There is clear market strategy behind this luxurious gamble. The model is akin to other high-end membership clubs think Jonathan Club or upscale wellness spaces in L.A. but with a modern twist for cannabis culture. By limiting access and focusing on experience, Sunset Social Club hopes to thrive where other consumption lounges like a Las Vegas counterpart have failed due to financial unsustainability.


Ambitions extend beyond West Hollywood. The team plans to replicate the concept in cannabis-friendly cities such as Denver and Portland, offering reciprocal member access and anchoring a nationwide network that could rival hospitality brands in other sectors.


Still, the club rides on regulatory shifts and consumer trends. California’s newly relaxed law opens menus to espresso, mocktails, and soon gourmet small dishes. These offerings, created by a Michelin-trained chef and delivered with flair, reshape the traditional image of cannabis spaces. If executed well, the club could outpace older models that skirted food laws by outsourcing or limiting offerings.

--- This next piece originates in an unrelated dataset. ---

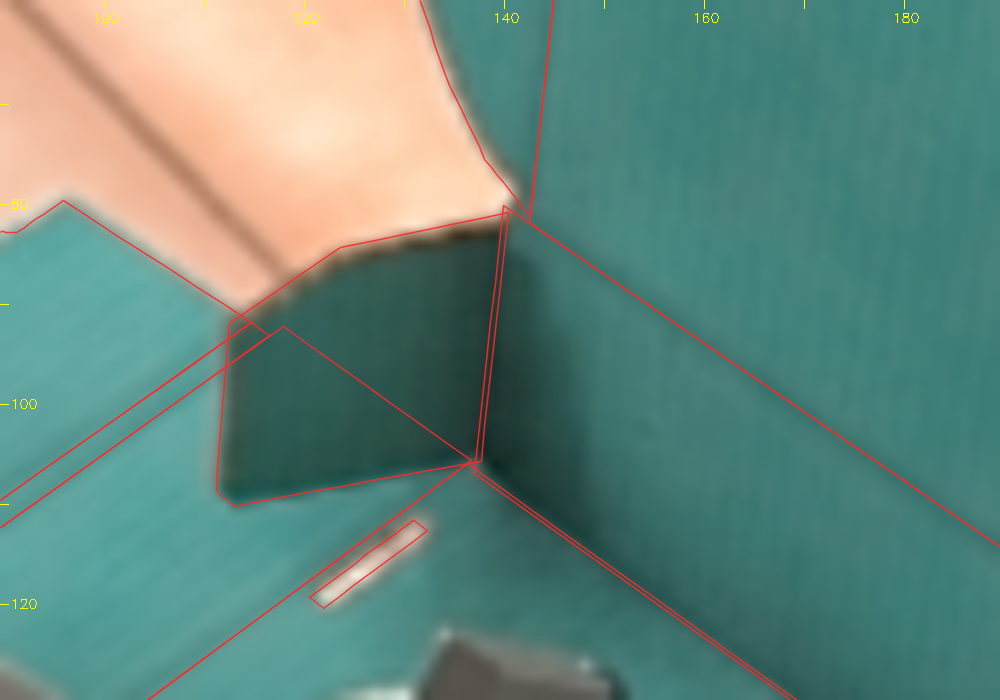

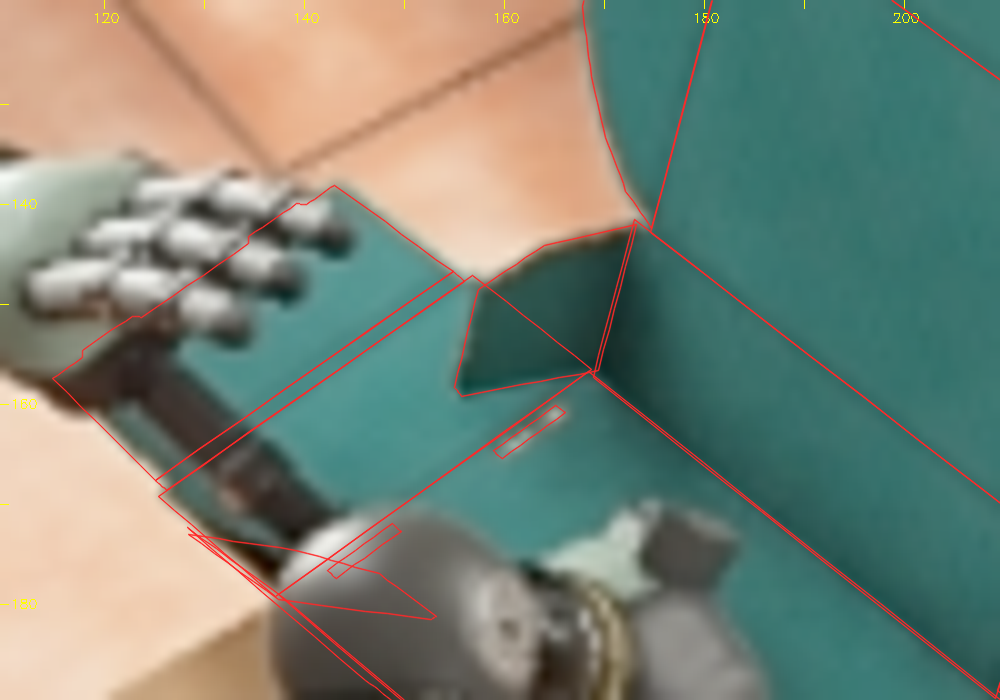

The Sunset Social Club’s success will hinge on perfecting the balance between premium experience and accessible intimacy. The price point $420 a month limits membership to those seeking lifestyle affiliation and exclusivity. But for remote workers, creatives, and those craving community, the tangible and intangible benefits may prove worth it.


As cannabis casual more widely accepted, Sunset Social Club positions itself at the crossroads of lifestyle, luxury, and legality. It speaks to the emergence of upscale active consumption spaces that go beyond quick dispensary visits into realms of leisure, work, and culture. For a city like Los Angeles, where the cannabis narrative has long been nascent, this concept is a bold step in fully embracing 420 culture.


Certainly, challenges will arise public perception, regulation, economics but the club's foundation seems rooted in community and culture rather than pure commerce. And as more states follow California’s path of liberalizing cannabis hospitality, Sunset Social Club could serve as a prototype: a stylish, curated ecosystem that elevates experience and underlines how cannabis is weaving into lifestyle infrastructure not just vice.


In the full spectrum of cannabis evolution, this lounge illuminates a cultural frontier. It mirrors how societal norms adjust cannabis spaces transform from shadowy dispensaries to sanctuaries of social and creative life. And in that progression, the Sunset Social Club plays a starring role, hosting an intimate revolution under the soft glow of old Hollywood and modern luxury.